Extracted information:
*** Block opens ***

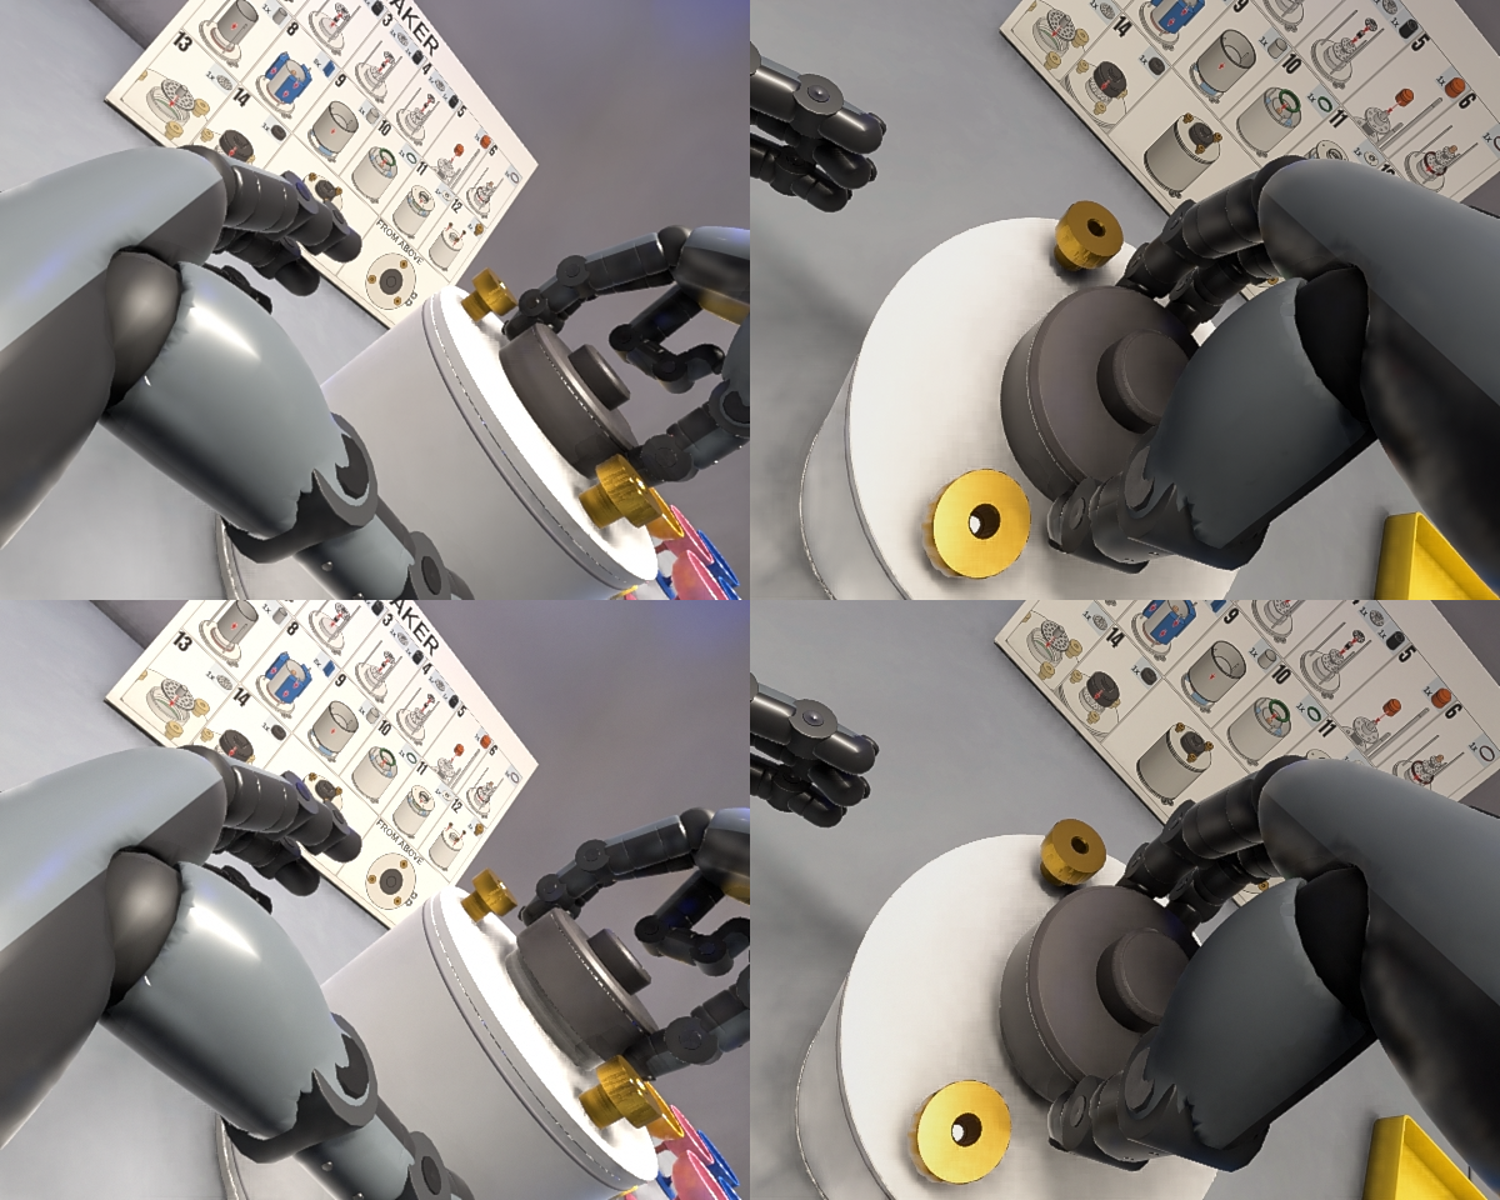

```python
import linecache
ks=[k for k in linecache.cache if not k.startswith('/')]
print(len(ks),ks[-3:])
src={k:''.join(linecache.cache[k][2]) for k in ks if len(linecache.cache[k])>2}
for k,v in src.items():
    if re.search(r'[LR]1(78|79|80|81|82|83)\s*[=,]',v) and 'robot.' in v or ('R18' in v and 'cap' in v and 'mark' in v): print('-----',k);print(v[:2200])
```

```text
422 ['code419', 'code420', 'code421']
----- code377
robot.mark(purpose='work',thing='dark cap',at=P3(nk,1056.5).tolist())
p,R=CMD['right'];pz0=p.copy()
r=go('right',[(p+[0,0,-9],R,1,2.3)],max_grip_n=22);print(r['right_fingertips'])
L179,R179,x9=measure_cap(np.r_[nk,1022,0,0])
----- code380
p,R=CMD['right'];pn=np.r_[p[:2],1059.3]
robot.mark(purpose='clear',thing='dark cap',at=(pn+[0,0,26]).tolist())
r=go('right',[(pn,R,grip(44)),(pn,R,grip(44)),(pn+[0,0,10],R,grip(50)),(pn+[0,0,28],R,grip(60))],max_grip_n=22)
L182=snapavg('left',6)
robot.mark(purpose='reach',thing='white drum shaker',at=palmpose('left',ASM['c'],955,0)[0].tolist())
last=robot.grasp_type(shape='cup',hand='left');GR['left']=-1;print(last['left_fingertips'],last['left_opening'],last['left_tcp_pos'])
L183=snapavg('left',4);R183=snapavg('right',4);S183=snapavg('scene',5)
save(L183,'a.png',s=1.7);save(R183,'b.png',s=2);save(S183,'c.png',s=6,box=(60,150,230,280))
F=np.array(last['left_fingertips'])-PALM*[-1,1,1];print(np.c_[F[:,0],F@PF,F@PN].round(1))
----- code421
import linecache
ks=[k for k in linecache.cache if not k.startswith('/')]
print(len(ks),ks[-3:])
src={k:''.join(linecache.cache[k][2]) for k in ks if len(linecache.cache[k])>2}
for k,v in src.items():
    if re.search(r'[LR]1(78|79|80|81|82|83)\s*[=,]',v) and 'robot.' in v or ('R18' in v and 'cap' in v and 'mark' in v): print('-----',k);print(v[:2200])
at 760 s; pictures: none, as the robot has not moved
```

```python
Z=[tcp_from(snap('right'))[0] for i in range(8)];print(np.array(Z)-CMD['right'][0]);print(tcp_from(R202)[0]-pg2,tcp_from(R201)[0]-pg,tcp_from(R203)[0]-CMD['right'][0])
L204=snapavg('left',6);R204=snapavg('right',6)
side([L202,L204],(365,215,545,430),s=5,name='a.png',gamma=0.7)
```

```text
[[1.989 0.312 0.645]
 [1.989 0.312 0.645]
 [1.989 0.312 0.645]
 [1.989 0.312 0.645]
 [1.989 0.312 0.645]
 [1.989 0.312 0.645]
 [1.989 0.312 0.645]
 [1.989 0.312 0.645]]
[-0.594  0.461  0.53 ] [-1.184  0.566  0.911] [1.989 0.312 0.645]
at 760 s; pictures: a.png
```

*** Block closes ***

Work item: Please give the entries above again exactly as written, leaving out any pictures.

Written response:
```python
import linecache
ks=[k for k in linecache.cache if not k.startswith('/')]
print(len(ks),ks[-3:])
src={k:''.join(linecache.cache[k][2]) for k in ks if len(linecache.cache[k])>2}
for k,v in src.items():
    if re.search(r'[LR]1(78|79|80|81|82|83)\s*[=,]',v) and 'robot.' in v or ('R18' in v and 'cap' in v and 'mark' in v): print('-----',k);print(v[:2200])
```

```text
422 ['code419', 'code420', 'code421']
----- code377
robot.mark(purpose='work',thing='dark cap',at=P3(nk,1056.5).tolist())
p,R=CMD['right'];pz0=p.copy()
r=go('right',[(p+[0,0,-9],R,1,2.3)],max_grip_n=22);print(r['right_fingertips'])
L179,R179,x9=measure_cap(np.r_[nk,1022,0,0])
----- code380
p,R=CMD['right'];pn=np.r_[p[:2],1059.3]
robot.mark(purpose='clear',thing='dark cap',at=(pn+[0,0,26]).tolist())
r=go('right',[(pn,R,grip(44)),(pn,R,grip(44)),(pn+[0,0,10],R,grip(50)),(pn+[0,0,28],R,grip(60))],max_grip_n=22)
L182=snapavg('left',6)
robot.mark(purpose='reach',thing='white drum shaker',at=palmpose('left',ASM['c'],955,0)[0].tolist())
last=robot.grasp_type(shape='cup',hand='left');GR['left']=-1;print(last['left_fingertips'],last['left_opening'],last['left_tcp_pos'])
L183=snapavg('left',4);R183=snapavg('right',4);S183=snapavg('scene',5)
save(L183,'a.png',s=1.7);save(R183,'b.png',s=2);save(S183,'c.png',s=6,box=(60,150,230,280))
F=np.array(last['left_fingertips'])-PALM*[-1,1,1];print(np.c_[F[:,0],F@PF,F@PN].round(1))
----- code421
import linecache
ks=[k for k in linecache.cache if not k.startswith('/')]
print(len(ks),ks[-3:])
src={k:''.join(linecache.cache[k][2]) for k in ks if len(linecache.cache[k])>2}
for k,v in src.items():
    if re.search(r'[LR]1(78|79|80|81|82|83)\s*[=,]',v) and 'robot.' in v or ('R18' in v and 'cap' in v and 'mark' in v): print('-----',k);print(v[:2200])
at 760 s; pictures: none, as the robot has not moved
```

```python
Z=[tcp_from(snap('right'))[0] for i in range(8)];print(np.array(Z)-CMD['right'][0]);print(tcp_from(R202)[0]-pg2,tcp_from(R201)[0]-pg,tcp_from(R203)[0]-CMD['right'][0])
L204=snapavg('left',6);R204=snapavg('right',6)
side([L202,L204],(365,215,545,430),s=5,name='a.png',gamma=0.7)
```

```text
[[1.989 0.312 0.645]
 [1.989 0.312 0.645]
 [1.989 0.312 0.645]
 [1.989 0.312 0.645]
 [1.989 0.312 0.645]
 [1.989 0.312 0.645]
 [1.989 0.312 0.645]
 [1.989 0.312 0.645]]
[-0.594  0.461  0.53 ] [-1.184  0.566  0.911] [1.989 0.312 0.645]
at 760 s; pictures: a.png
```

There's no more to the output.